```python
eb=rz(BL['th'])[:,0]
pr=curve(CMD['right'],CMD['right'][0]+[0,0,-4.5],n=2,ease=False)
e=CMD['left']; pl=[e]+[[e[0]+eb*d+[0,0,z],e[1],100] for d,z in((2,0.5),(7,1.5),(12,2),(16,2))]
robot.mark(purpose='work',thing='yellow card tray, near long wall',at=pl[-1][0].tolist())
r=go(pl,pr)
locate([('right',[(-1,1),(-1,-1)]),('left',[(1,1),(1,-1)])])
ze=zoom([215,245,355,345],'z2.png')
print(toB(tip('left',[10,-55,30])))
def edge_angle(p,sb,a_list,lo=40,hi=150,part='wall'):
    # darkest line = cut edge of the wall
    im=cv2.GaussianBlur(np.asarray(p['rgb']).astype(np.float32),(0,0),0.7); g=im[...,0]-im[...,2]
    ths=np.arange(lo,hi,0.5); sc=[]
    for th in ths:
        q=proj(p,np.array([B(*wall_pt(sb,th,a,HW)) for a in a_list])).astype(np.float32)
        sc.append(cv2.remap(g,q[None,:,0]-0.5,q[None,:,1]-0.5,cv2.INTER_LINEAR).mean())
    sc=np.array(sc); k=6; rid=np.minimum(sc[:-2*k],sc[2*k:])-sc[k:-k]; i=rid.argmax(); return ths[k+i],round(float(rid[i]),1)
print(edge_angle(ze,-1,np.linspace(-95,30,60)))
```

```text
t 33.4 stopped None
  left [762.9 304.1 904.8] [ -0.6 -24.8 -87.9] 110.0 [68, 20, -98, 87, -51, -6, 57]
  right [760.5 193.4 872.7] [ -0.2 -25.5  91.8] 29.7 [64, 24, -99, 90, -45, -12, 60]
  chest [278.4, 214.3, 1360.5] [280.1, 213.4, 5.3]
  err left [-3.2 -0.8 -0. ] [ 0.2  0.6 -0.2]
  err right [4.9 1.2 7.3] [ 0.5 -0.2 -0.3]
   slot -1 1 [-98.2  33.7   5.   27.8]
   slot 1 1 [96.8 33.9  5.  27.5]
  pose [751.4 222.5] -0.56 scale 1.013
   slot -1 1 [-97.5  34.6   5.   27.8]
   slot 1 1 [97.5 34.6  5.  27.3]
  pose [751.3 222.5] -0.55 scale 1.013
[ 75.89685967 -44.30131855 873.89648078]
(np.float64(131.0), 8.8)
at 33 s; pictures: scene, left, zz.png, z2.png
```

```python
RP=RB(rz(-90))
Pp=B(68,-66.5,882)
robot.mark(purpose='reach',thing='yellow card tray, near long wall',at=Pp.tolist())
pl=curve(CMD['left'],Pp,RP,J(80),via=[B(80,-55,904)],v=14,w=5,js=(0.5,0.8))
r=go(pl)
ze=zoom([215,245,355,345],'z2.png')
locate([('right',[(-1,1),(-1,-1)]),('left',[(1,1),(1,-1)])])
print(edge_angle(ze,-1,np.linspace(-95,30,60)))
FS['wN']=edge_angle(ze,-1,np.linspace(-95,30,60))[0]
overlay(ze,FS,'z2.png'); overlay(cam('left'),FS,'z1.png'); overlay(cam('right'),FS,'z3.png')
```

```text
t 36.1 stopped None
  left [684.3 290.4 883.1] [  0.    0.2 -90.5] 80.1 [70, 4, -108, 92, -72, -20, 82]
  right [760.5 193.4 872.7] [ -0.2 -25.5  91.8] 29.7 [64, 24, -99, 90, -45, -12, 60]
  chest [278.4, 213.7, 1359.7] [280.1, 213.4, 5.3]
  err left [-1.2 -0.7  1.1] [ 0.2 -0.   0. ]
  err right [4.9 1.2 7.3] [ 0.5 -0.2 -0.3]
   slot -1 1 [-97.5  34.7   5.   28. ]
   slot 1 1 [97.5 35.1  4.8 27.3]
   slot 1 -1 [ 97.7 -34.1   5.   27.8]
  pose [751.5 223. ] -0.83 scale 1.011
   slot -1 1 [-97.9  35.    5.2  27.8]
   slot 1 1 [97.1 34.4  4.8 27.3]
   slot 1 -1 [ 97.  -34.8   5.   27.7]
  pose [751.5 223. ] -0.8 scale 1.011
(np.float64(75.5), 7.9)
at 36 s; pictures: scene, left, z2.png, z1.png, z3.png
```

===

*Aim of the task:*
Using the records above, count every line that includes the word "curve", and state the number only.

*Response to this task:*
2